You have to admit, Overstock is dying as it has lived--right down in the sewer. But here's the ultimate irony: all the Ralph Kramden style schemes, all the tax avoidance and scumminess, haven't put a nickel in the pockets of Overstock's shareholders. 

 UPDATES: Barry Ritholtz inquires, "Is Patrick Byrne America’s Nastiest Dumbest CEO?":
Overstock has engaged in a variety of actions and inactions that are likely to subject it to various future civil, regulatory and tax proceedings in various courts. The heart of the article reflects a tax scam run by the firm to avoid paying New York State retail sales taxes. I would expect the New York and/or the SEC to use Boyd’s article as a road map for any prosecution. It is clear upon first reading this article that not only is this a disastrous retail operation, but it is run by a deeply disturbed individual who seems to have never tripped across “The Truth” even by accident.

. . . Here is a bit of irony: On paper, you might be led to think that Byrne is a bright guy — undergrad at Dartmouth, a Ph.D. in philosophy from Stanford, a Marshall scholar. It just goes to show you that having book smarts, being people savvy and possessing common sense can all be mutually exclusive.

I'm reminded of a famous quote from "Mr. Dooley," Finley Peter Dunne: "You can lead a man up to the university, but you can't make him think." 

There's a good deal more in Barry's blog, including an insightful review of the activities of the "possible pederast" Judd Bagley, Byrne's nauseating cyberstalker. Personally I think that description is unfair--to pederasts. 

Tim Sykes weighs in, though not specifically on the foregoing: "some people truly don't deserve free speech, spreading lies and misinformation about short selling Prick Byrne should be a penny stock promoter, not a public CEO." If and when stock reaches its true value, with the hot air and fraud removed, Byrne is going to be a penny stock promoter whether he likes it or not. 

Sam Antar blogs that the SEC is likely to expand its investigation into Sarbanes-Oxley violations:
. . . the article details that internal Overstock.com documents revealed that the company's "software system couldn’t track its inventory well, its accounting staff had trouble deciphering how much it owed and whom it had to pay."

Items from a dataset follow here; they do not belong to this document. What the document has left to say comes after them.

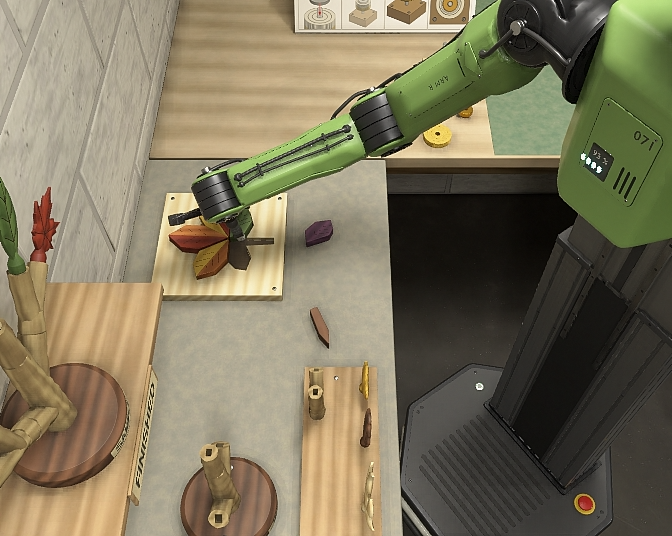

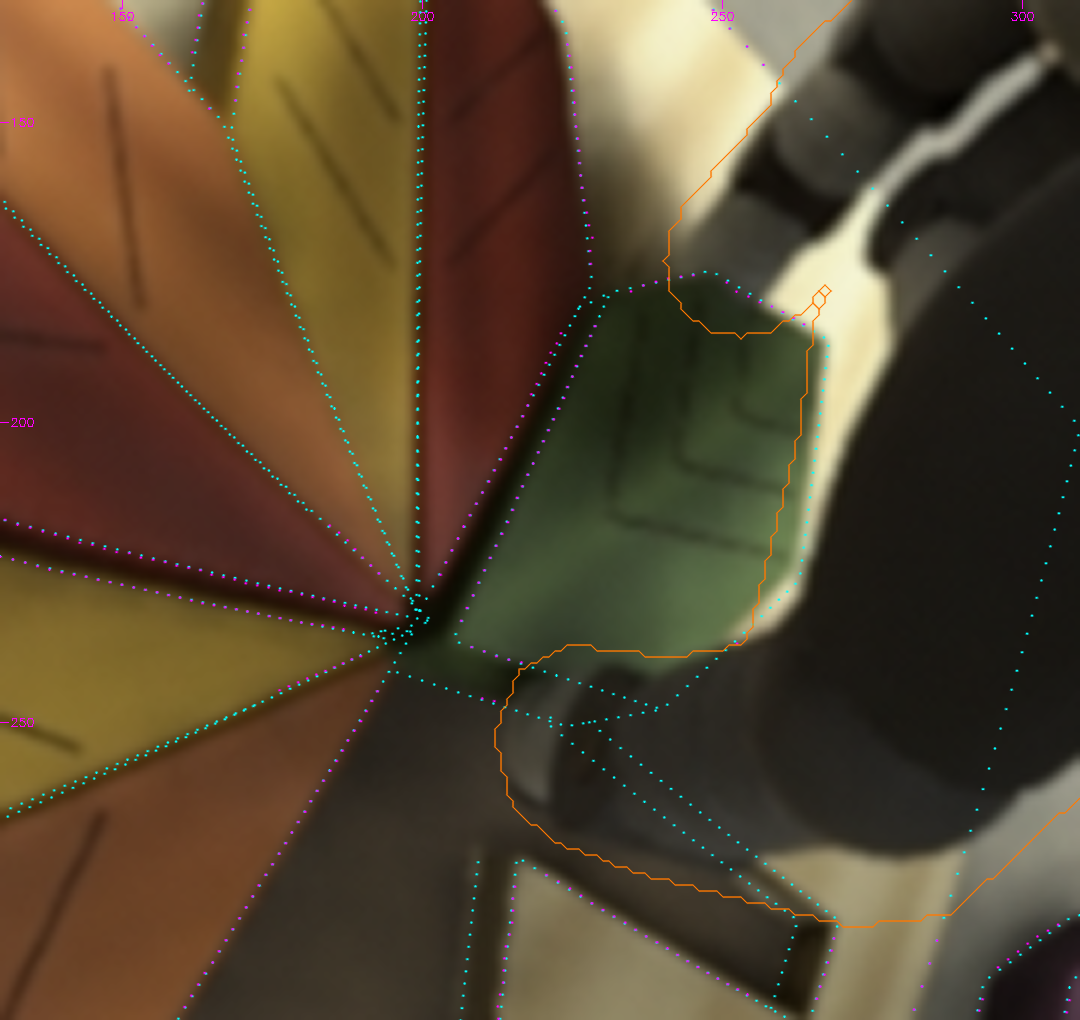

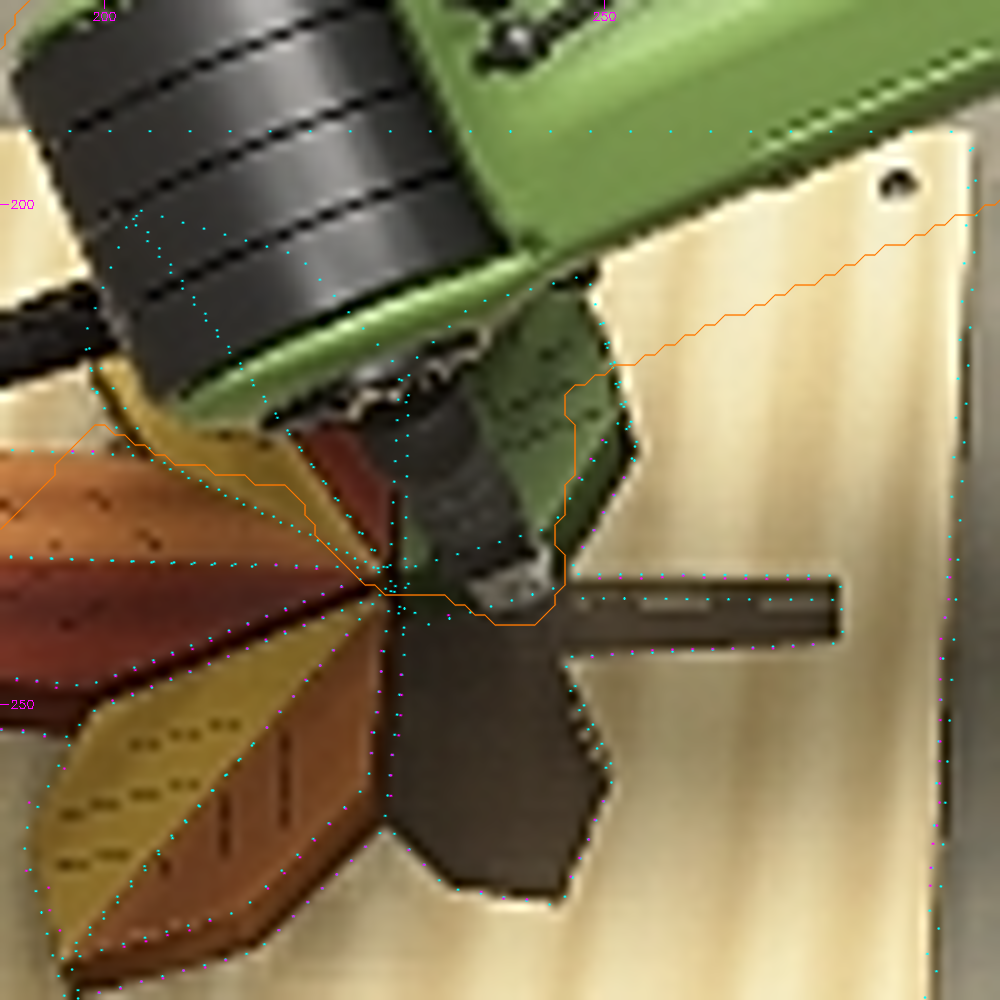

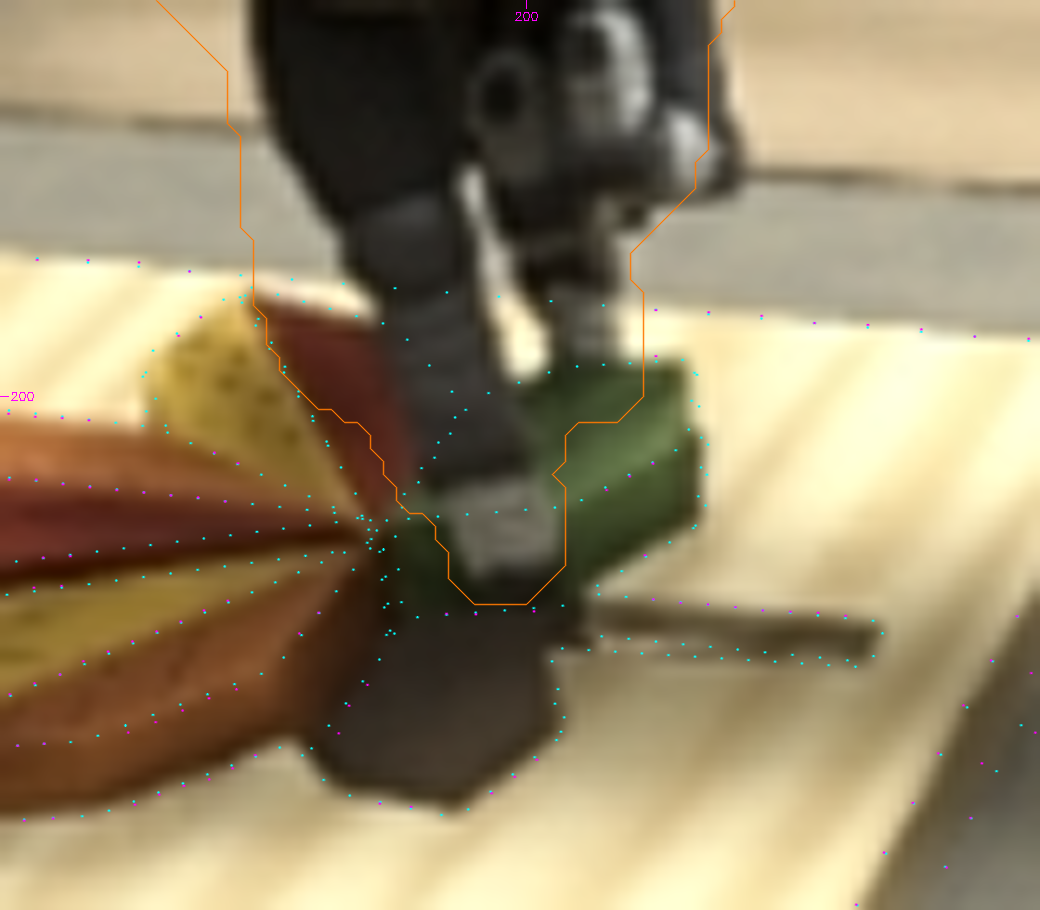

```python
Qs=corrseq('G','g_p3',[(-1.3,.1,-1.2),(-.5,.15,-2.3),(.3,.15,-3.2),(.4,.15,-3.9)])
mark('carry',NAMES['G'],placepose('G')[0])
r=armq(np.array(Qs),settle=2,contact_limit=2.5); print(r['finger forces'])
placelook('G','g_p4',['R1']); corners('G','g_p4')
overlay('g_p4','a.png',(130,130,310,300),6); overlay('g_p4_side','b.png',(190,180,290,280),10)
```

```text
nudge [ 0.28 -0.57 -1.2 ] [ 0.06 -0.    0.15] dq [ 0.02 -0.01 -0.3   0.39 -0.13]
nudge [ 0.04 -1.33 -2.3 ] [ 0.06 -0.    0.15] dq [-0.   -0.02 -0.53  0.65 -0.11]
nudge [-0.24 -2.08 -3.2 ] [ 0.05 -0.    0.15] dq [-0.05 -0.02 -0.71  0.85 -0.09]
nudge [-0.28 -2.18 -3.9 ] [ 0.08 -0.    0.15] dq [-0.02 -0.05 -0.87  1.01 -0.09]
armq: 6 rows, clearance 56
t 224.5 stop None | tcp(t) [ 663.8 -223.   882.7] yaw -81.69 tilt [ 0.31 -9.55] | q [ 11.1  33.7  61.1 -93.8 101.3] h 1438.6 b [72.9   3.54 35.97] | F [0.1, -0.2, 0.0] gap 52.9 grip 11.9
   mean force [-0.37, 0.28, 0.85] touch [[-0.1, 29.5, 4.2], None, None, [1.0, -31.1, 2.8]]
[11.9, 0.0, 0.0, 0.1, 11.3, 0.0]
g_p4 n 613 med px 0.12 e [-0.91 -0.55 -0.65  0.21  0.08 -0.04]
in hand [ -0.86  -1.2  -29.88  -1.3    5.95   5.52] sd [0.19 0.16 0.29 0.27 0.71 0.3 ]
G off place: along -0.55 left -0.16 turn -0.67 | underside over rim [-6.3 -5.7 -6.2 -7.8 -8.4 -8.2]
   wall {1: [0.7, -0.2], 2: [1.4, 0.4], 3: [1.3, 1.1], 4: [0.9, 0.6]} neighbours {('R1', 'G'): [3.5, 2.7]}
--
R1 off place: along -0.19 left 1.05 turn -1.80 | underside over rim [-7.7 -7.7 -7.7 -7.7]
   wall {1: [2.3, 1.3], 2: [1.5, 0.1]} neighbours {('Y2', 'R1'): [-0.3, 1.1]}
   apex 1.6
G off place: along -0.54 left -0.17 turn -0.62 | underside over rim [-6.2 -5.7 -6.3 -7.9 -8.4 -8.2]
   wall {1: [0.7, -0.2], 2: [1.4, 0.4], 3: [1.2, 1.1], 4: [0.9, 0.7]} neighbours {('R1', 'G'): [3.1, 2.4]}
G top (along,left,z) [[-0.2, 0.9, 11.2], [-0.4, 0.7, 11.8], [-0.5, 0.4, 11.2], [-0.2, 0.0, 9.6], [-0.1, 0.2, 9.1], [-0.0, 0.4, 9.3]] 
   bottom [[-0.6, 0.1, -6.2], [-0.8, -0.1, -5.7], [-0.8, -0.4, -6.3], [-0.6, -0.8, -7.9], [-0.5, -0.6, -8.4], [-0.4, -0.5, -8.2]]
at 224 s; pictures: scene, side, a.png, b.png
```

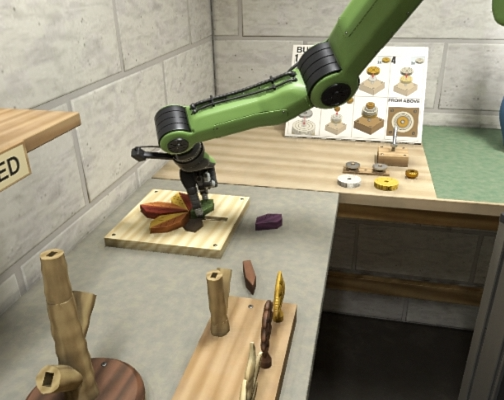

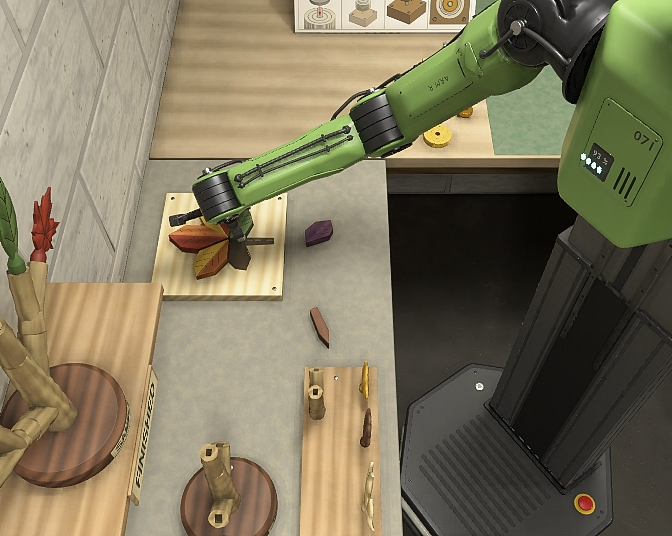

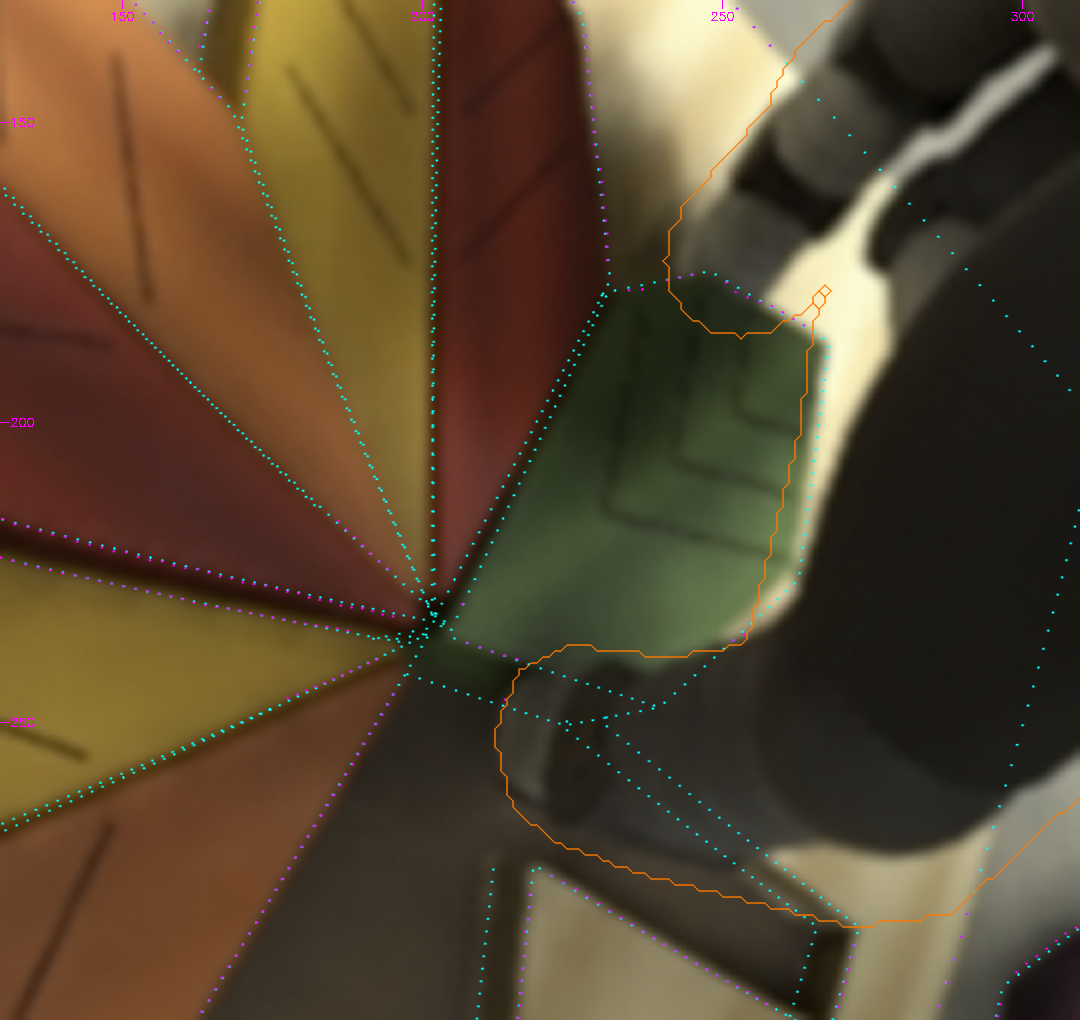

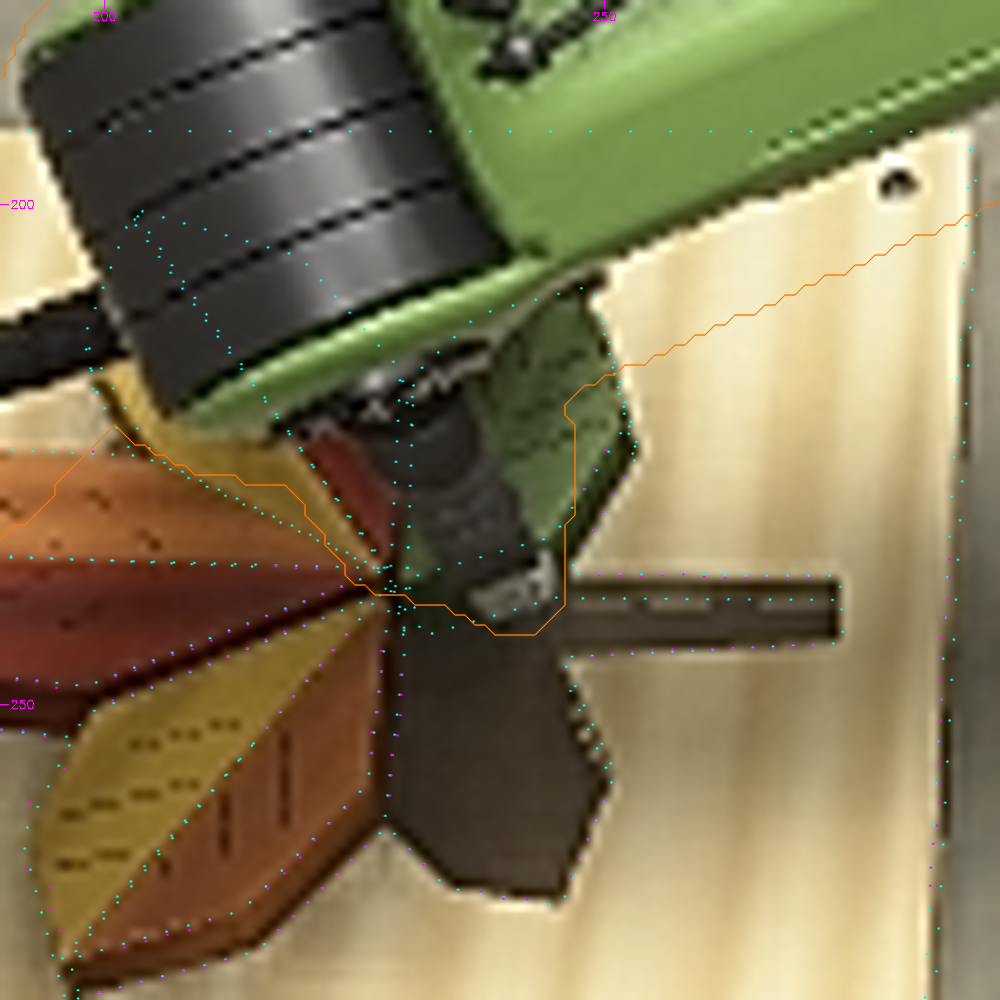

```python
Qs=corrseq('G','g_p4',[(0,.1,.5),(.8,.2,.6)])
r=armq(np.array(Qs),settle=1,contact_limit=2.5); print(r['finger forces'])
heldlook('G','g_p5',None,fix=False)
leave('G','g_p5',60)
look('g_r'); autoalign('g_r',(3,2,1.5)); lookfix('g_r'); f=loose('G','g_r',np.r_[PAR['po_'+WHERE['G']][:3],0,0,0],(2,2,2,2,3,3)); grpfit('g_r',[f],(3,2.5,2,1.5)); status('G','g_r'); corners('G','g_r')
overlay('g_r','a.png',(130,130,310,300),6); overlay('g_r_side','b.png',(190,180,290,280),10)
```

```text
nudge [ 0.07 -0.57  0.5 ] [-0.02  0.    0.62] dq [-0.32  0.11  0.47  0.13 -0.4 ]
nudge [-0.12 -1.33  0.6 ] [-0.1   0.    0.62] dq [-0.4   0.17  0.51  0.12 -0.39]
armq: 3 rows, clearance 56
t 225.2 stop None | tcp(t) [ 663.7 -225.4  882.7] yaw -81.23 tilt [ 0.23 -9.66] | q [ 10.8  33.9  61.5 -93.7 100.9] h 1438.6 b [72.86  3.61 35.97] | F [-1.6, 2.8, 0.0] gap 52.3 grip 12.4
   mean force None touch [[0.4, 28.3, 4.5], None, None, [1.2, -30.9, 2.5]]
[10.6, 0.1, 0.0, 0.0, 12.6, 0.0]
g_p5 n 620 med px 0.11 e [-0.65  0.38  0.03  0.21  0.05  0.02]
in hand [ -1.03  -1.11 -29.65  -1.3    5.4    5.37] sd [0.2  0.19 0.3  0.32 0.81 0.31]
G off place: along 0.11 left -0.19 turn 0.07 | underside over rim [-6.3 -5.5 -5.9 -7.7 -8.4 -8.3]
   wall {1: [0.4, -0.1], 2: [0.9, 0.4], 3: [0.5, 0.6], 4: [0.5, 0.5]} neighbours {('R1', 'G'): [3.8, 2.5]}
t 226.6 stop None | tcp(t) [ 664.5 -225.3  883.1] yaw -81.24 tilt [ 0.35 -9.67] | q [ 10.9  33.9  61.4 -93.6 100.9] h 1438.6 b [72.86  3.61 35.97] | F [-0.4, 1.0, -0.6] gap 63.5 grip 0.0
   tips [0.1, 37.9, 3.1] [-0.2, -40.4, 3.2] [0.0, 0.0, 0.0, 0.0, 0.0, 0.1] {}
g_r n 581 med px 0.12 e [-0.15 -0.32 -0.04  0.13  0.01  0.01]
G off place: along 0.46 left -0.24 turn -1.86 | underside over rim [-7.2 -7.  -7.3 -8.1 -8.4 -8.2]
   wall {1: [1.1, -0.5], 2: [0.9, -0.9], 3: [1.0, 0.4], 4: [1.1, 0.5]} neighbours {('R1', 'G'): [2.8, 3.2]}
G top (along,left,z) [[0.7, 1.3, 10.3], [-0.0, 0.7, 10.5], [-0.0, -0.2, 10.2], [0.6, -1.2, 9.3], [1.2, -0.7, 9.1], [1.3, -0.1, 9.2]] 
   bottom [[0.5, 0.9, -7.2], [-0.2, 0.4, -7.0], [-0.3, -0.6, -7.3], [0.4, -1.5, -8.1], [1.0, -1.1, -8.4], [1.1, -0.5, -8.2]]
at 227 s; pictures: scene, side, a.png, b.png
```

However, my examination of Overstock.com's SEC filings finds that CEO Patrick Byrne and CFO David Chidester both signed Sarbanes-Oxley certifications for financial reports claiming that the company had effective internal controls over financial reporting, while internal company documents obtained by The Big Money contradict their representations to investors.

Sam has experience with the New York tax people from his days at the Crazy Eddie fraud:
Having done battle with New York's sales tax auditors as the criminal CFO of Crazy Eddie, I learned the hard way that they are more tenacious than mob collectors in retrieving monies owed - no offense to the SEC, FBI, or IRS. Under New York law, company officers are not protected by the corporate veil and are personally liable for any sales tax deficiency.
That's right, and it's true with corporate tax issues generally. Once I worked for a small Washington news service that sometimes didn't pay withholding taxes to the D.C. government. The head of the news service spent a few days in jail, corporate shell notwithstanding.

Bagley, posting under a pseudonym, took exception to Barry calling him a "possible pederast," on the basis of Bagley's obsession with friending children on Facebook. Note the response: "Anyone who uses a false identity online and that starts friending children is definitely a fraud, factually a cyber-stalker, and possibly a pederast. Hence, 'possible pederast.'" 

Good point. His behavior speaks for itself. There is an old expression that begins, "if the shoe fits." And if Bagley would prefer not to be thought of as a possible pederast, why is he stalking children?